Ancora continuano a morire molti migranti, ma tanti continuano a passare la frontiera. Da quando Trump è presidente il 25% della popolazione migrante (su 500.000 presenti in Messico) riesce a raggiungere gli Usa. Donald Trump non può contenere la migrazione perché la frontiera non è controllata dagli Usa né dal governo messicano ma dal crimine organizzato. In entrambi i lati c’è corruzione. Ci sono almeno quattro modi per entrare. La corruzione è il ponte dove passano i migranti, pagando. Circa il 25% si sono arresi e stanno tornando al proprio Paese. Però il 50% sta decidendo se restare in Messico, almeno fino a quando ci sarà Donald Trump.
La minaccia di Trump di costruire un muro quindi non serve?
Non serve perché è già tardi. I migranti sono già negli Usa: ci sono 34 milioni di messicani, con 11 milioni di migranti senza documenti e altri che continuano ad arrivare. Una popolazione che si sta moltiplicando per tre. Il volto nuovo delle Chiese cattolica ed evangelica negli Usa è migrante. La Conferenza episcopale statunitense si è organizzata molto bene per aiutarli.

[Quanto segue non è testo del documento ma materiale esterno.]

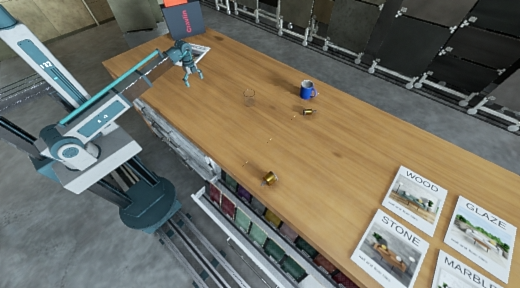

È vero che molti bambini messicani dicono che da grandi vogliono fare i sicari?
È così. Bambini e giovani dicono che vogliono fare i narcotrafficanti per essere importanti, avere donne, soldi e armi. “Non importa se la vita durerà 2 o 3 anni però voglio viverla bene”, dicono. Questo significa che nelle istituzioni educative, scuola e Chiesa cattolica, si è smesso di presentare Gesù come un esempio. La maggior parte della gente non si avvicina alle parrocchie, vive in strada, dove non arriva la Parola di Dio. È quindi necessaria una vera educazione alla fede e ai valori. Abbiamo l’82% di cattolici sulla carta, ma la maggioranza non sono veri credenti. Abbiamo politici corrotti, narcos e giovani che vogliono diventare narcos.
Come le sembra l’atteggiamento della società italiana nei confronti dei migranti?
Ho notato cambiamenti positivi, più interesse dai vescovi, dalla Cei e dai parroci. Ma manca ancora molto: bisogna cambiare la visione negativa nei confronti dei migranti. Non bisogna avere paura di ricevere le persone che vengono dal Sud perché portano con sé molti valori, il senso della vita, della condivisione, il dono della fede, il rispetto e l’amore nei confronti della terra, che non considerano una merce ma una madre che ci dà il cibo. Il miglior regalo per i migranti è Papa Francesco. Non ho mai conosciuto un Papa che abbia amato così tanto i migranti. Li difende non solo perché sono i più esclusi ma perché sono un segno dei tempi. Il 17 maggio andrò all’udienza generale a San Pietro ma non so ancora se riuscirò a incontrarlo personalmente.
Purtroppo in un’Europa colpita dal terrorismo si scivola facilmente nella paura del diverso…
Una cosa che manca all’Europa è una migliore conoscenza della storia della colonizzazione europea in Africa: l’Europa ha stabilito frontiere e creato conflitti storici, saccheggiato le ricchezze africane con le quali ha vissuto comodamente per tanti anni. Bisogna distinguere tra i migranti che vengono a lavorare e che ricostruiranno una nuova Europa e i migranti terroristi che vengono per vendicarsi del danno che l’Europa ha causato all’Africa. C’è una sorta di vendetta, di rivincita, dell’Isis nei confronti dell’Europa, ma questo non ha niente a che vedere con i migranti: è una questione politica.